The last pirates who were executed on the territory of Hong Kong proper, however, met their fate between the mid-1920s and mid-1930s, after pirate syndicates began operating like corporate criminal enterprises. This era in Hong Kong criminal history is known as the "Aggravated Piracy" Wave. Whereas piracy was defined as the act of robbery or violence on the high seas, aggravated piracy involved additional severe circumstances such as physical assault, kidnapping, or murder.

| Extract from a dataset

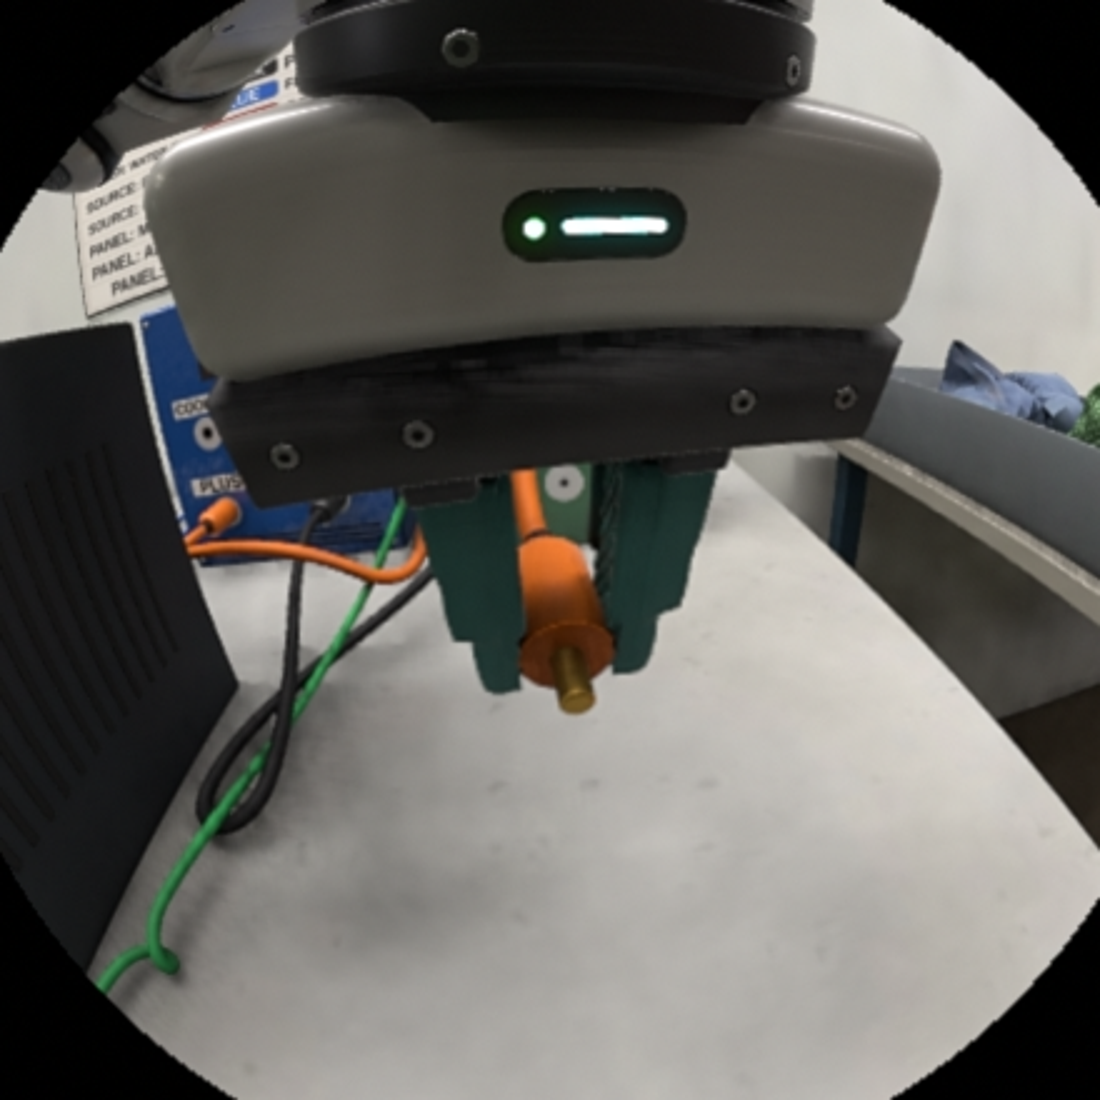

As a result, between 1926 and 1935, British colonial judges sentenced seventeen men to death for aggravated piracy, though only eleven men were sent to the gallows of Victoria Prison, better known today as Tai Kwun. These men were the last pirates to be executed in Victoria Prison before the colony moved its execution facilities to Stanley Prison, on the southern edge of Hong Kong Island, in 1937.